Son günlerin popüler konusu haline gelmeye başladı bu mesele…

Birilerinin gönlünden bu şekilde geçiyor olmalı ki,

“AK Parti’nin liste başına Ankara’nın yazacağı bir adayın gelmesini diliyorlar.”

En azından son günlerde böyle bir taraf oluşmaya başladı!

+++

Sosyal medyada bir akım var yenilerde…

“Bunu kim istemez?” başlığı altında…

Kimlerin kimi isteyip istemeyeceğine dair yorumlar yapılıp, taraflar arasında kıyas yapılıyor.

Galiba AK Parti için liste başının kontenjan bir aday olmasını kimin, kimlerin isteyip istemeyeceğini bu viral gündem içinde yorumlayabiliriz.

+++

O zaman o meşhur soruyu soralım ve cevap arayarak gidelim.

Sual şu;

“AK Parti’nin liste başının Ankara’dan olmasını kim ister?”

Bu soruya en kesin olarak “CHP” yanıtını verebiliriz.

Öyle ya; yerel seçimlerin fatihi, artık genel seçimlerde de bir galibiyet almak ister.

Bunun için AK Parti’nin liste başının şehir dinamiklerinden birisinin olmamasını en çok CHP ister.

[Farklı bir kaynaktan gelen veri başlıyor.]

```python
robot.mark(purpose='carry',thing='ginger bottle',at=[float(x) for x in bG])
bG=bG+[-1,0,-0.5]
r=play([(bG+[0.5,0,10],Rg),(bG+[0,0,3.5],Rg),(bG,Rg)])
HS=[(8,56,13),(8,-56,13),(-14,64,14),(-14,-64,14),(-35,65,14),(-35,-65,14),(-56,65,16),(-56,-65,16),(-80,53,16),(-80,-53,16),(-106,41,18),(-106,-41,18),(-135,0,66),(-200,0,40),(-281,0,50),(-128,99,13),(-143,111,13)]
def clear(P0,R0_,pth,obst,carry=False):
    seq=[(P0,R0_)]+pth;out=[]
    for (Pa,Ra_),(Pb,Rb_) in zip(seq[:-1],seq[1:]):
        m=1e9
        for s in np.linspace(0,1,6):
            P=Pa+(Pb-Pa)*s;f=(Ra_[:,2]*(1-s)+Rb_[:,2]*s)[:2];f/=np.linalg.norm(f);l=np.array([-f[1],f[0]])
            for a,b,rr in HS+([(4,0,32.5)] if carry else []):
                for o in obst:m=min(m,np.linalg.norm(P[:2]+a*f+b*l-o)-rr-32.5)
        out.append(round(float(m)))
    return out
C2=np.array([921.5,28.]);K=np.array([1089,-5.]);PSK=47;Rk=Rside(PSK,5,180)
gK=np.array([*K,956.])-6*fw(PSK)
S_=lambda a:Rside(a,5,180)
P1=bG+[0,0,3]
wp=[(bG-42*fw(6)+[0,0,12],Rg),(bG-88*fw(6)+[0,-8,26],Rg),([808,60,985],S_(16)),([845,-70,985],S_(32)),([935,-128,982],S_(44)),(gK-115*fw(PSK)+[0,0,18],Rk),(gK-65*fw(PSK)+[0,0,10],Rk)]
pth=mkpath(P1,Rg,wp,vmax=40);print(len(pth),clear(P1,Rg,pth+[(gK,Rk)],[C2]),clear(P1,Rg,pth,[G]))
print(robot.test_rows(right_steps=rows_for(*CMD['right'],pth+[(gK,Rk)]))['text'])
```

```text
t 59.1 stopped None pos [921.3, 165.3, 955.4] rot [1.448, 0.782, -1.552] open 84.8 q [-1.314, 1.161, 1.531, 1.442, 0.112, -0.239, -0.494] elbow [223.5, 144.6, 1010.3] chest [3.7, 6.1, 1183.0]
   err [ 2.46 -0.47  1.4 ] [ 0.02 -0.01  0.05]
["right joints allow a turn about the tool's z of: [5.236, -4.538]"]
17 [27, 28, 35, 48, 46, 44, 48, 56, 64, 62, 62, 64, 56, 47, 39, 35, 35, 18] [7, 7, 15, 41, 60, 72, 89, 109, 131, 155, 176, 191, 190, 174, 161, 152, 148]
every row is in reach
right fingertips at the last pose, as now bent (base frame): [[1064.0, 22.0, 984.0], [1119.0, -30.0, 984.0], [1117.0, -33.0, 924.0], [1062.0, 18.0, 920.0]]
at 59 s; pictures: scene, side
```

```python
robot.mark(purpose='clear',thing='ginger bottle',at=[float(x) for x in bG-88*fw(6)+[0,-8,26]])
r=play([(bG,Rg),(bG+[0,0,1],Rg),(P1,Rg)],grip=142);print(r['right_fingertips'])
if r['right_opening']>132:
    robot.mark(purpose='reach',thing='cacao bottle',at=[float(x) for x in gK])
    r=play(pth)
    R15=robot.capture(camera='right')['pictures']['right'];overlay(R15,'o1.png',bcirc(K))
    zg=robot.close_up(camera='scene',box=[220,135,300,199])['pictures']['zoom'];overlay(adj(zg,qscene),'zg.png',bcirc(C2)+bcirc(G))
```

Sebebini anlatmaya gerek var mı bilmiyorum.

Parti genel merkezinin böylesi bir tasarrufu, yıllardır partide hazırlık yapan kişileri ve o kişilerin temsil ettiği kitleleri büyük ölçüde demoralize eder.

Zaten pamuk ipliği misali kararsıza bağlayan Eskişehir’deki AK Parti seçmenini farklı seçeneklere yönlendirir…

+++

Başka bir cevap ararsak…

“Ben yoksam, parti de başarısız olsun” mantığını güdenler de bir kontenjan aday istemez mi?

Bize göre kesinlikle böyle bir tavır içerisine girecekler de olabilir!

Bu siyasetin zaten doğasında olan bir şey.

Hatta kendisini ve temsil ettiği kesimi listede göremeyenler farklı adresler için bile çalışma içerisine girer.

Geçmişte gördük mü, gördük!

Bu da yine AK Parti’de açık arayan diğer partilere yarayacak farklı bir enstrüman olarak ortaya çıkar.

+++

Soruyu değiştirerek devam edelim.

“Ankara’dan liste başına kurulacak bir ismi kim istemez?”

Elbette en başta teşkilatlar.

Yıllardır kar kış demeden kapı kapı dolaşıp siyaset yapan tabanın tepkisi ortaya çıkar.

İçten, sessiz ve çaktırmadan bir tepki diyoruz biz buna.

Sonucu kesinlikle sandığa yansıyan bir tepki.

Daha önce özellikle yerel seçimlerde bunun neticelerini çok açık ve ağır biçimde gördük.

Olası kontenjan aday tercihi, bu sonucu genel seçim sandığına da taşır!

Bir diğeri…

Şehirde AK Parti siyaseti yapan güçlü isimler ve yine partide siyaset yapmak isteyen önemli isimlerin de böyle bir tasarrufu istemeyeceğini açıkça söyleyebiliriz.

“Biz neden siyaset yapıyor, neden onca mesai harcıyoruz?” sorusunu kendilerine soracaklardır.

Dahası aynı soruyu partide siyaset yapmak isteyen ve geniş seçmen tabakasına ulaşma potansiyeli taşıyanlar da soracaktır.

Ortaya yine önemli bir küskün yığını kendiliğinden çıkacaktır.

+++

Lafı uzatmadan bitireyim.

“AK Parti’nin, tarihinin en kritik seçimine giderken, özellikle Eskişehir gibi ucu ucuna kazanılan şehirlerde kontenjan aday gönderme gibi bir lüksü hiç yoktur!”

Bu lükse kaçılırsa, genel seçimlerin kazanıldığı Eskişehir de 2023’te elden kaçar.

Bunun zeminini şimdiden görüyor ve kokluyoruz.

O yüzden AK Parti’nin Eskişehir’deki dengeleri daha çok gözetmesinden ve şehrin dinamiklerinden bir liste yapmasından başka şimdilik bir seçeneği yok gibi görünüyor.